A friend went out of my door the other day saying “What’s a girl to do?” I had just said something like how happy she seemed despite a few downturns in her fortunes lately. We both laughed. Neither of us are girls and our realities are, for the moment, out of our hands. No doing by either of us for a while. Just being done to, not that great a feeling, actually.
Then I started thinking about the question. Who asked it the first time, before it popped out of my friend’s mouth like a watermelon seed?
I had just done a Google search on dog diarrhea and knew if that very special subject was included in the lexicon of Google knowledge, so might the phrase, “What’s a girl to do?”

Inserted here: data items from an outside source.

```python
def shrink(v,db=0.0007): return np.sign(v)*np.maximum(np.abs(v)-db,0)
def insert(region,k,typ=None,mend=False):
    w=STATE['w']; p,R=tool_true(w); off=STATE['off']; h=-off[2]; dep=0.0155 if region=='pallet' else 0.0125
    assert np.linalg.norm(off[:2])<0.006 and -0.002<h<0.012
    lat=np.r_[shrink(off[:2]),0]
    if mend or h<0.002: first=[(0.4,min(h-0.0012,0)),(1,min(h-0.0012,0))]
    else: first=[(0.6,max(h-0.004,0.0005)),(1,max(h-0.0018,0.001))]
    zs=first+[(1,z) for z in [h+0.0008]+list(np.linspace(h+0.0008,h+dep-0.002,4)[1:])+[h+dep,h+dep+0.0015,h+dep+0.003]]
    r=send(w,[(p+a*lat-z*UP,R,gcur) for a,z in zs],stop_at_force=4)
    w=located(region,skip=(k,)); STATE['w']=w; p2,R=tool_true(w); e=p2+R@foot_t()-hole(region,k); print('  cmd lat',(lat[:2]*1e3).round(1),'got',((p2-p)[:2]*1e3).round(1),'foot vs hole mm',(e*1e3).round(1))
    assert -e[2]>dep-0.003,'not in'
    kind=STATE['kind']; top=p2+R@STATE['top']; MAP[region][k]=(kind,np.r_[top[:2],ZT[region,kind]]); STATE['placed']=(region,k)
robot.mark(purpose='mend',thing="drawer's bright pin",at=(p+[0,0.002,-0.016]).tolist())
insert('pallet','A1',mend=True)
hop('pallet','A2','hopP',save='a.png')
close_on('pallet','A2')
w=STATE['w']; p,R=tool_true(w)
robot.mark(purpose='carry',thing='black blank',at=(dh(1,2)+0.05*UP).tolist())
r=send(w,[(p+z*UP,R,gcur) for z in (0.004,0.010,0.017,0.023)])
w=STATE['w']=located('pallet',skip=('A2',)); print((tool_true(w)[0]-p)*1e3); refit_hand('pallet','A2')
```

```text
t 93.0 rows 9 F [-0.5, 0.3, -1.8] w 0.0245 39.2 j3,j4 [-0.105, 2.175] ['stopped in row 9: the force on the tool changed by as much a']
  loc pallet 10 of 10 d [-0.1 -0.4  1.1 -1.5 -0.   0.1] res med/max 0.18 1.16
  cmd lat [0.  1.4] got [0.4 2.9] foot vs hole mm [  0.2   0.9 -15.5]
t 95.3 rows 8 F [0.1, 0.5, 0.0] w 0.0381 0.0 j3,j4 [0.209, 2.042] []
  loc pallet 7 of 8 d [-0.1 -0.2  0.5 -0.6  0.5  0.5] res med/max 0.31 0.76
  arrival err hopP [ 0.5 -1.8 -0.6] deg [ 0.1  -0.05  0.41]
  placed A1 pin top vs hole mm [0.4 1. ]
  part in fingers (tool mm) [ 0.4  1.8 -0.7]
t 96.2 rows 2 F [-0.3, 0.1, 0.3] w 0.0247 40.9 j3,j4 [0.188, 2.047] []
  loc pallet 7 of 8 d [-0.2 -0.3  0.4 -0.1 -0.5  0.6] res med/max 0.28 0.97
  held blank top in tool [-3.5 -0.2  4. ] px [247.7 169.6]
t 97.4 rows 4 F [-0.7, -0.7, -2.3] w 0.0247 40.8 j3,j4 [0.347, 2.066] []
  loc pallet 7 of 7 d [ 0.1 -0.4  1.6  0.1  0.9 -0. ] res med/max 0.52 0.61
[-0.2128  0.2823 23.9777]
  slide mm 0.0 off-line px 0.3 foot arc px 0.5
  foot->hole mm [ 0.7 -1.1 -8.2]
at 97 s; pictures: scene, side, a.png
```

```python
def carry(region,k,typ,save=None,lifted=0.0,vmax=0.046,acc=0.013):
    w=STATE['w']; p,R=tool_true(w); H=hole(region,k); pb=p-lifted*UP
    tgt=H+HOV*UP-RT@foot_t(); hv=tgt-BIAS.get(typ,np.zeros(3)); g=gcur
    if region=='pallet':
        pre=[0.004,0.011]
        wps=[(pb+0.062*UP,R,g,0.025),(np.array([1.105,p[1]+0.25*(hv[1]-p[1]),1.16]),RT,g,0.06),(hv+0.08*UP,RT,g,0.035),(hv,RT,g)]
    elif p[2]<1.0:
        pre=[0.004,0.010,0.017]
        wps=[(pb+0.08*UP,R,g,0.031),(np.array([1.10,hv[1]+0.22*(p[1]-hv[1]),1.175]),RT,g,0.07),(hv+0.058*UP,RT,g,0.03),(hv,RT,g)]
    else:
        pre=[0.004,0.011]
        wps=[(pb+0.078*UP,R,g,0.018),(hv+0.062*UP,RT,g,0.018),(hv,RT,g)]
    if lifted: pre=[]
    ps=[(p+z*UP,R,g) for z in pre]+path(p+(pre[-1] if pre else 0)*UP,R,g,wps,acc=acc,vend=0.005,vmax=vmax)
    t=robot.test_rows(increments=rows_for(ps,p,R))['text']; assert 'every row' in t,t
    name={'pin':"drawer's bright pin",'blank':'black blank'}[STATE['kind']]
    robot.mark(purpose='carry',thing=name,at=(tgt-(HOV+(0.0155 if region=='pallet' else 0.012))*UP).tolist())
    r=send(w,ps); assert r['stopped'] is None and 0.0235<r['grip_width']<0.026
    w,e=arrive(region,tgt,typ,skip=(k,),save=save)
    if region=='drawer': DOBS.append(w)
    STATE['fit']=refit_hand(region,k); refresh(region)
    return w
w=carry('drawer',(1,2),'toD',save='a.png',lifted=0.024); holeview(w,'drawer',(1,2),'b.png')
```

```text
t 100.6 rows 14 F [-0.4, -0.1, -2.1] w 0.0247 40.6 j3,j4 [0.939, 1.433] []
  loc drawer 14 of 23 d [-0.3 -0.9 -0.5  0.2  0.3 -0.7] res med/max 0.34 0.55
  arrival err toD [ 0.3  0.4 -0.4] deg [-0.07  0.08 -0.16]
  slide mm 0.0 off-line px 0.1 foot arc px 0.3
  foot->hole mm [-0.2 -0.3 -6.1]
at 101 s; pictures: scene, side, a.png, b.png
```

It is. It appears that the question has nothing to do with two older females moaning about finances and query rejections. It concerns rejection of a different ilk. A young girl, who is at best thirteen, sings a song as she rides a bike in the dark and rabbits (big ones) run behind her. She doesn’t love her lover anymore. How will she tell him?
Perhaps I’m missing something. My speakers only whisper at me when I listen to YouTube. So I find the lyrics. Maybe I will learn a little more about what I am to do, or at least get inspired for the short story I am thinking of entering in a local contest.

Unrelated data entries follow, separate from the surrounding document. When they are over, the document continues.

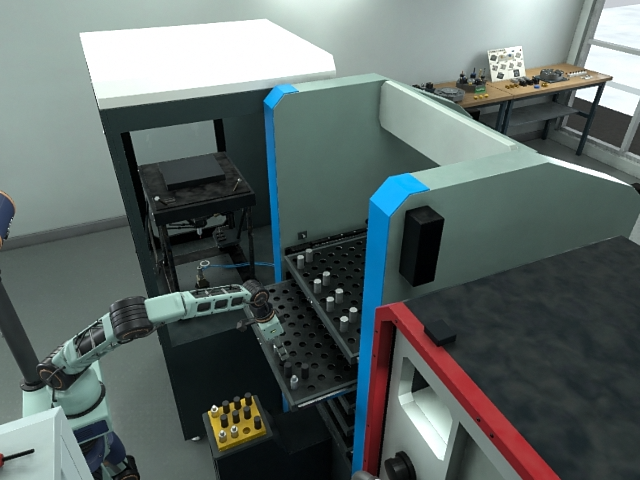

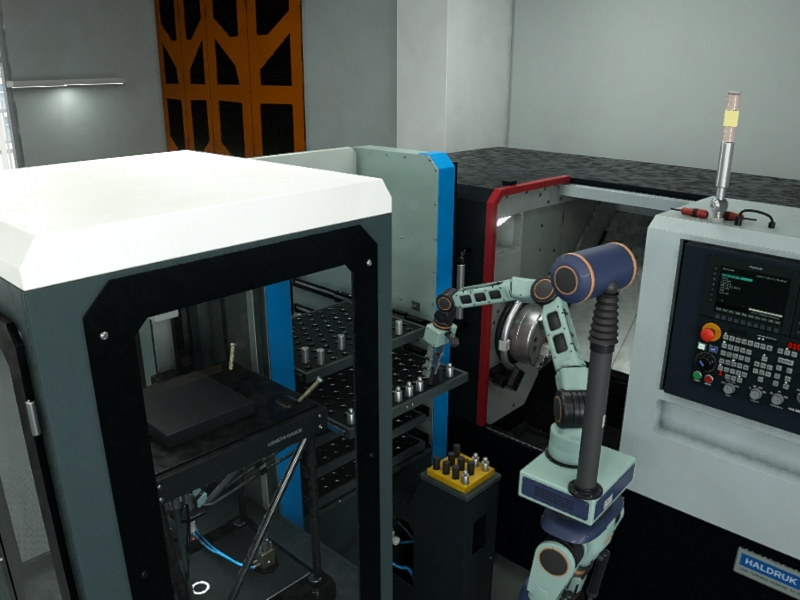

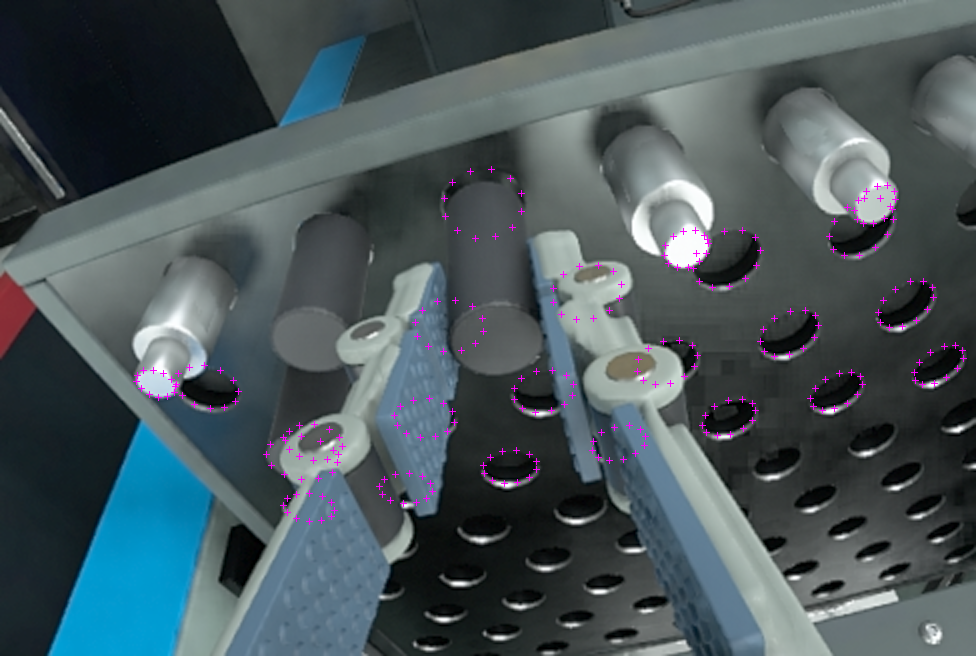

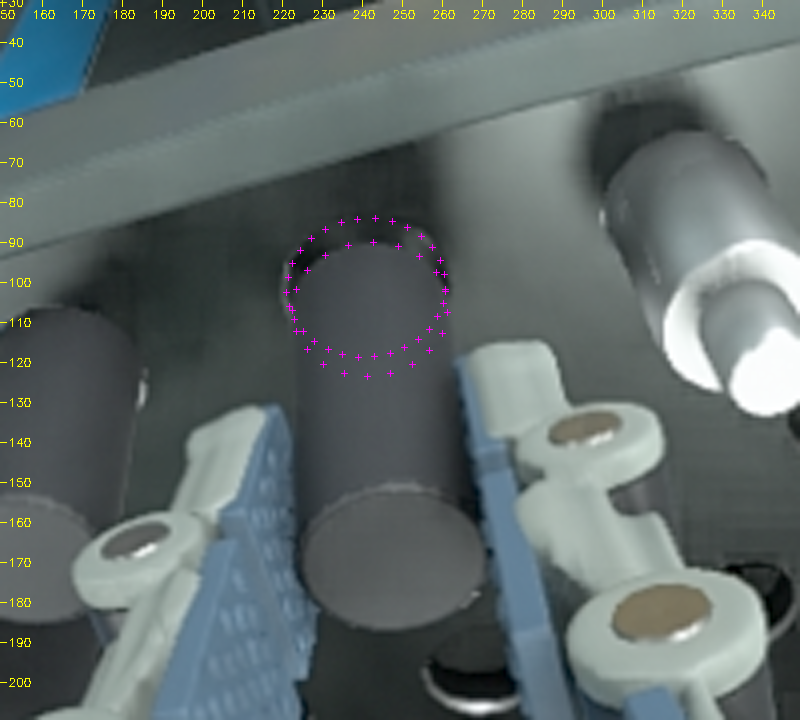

“When you love so long/ That the thrill is gone/ And your kisses at night/ Are replaced with tears/ And when your dreams are on a train to train wreck town/ Then I ask you now, what’s a girl to do?” (Bat for Lashes, 2007)
Well, I’d advise her to get off the train. Quick.
Shit, did I really say that? I mean, this girl and the rabbits are not really singing about love, are they? What do rabbits know about love? They’re singing about failing dreams, about deflated hopes, loss of self esteem in those ridiculous costumes. Maybe about rejection slips.
Am I advising myself get off my train before I wreck? To quit while I’m still alive?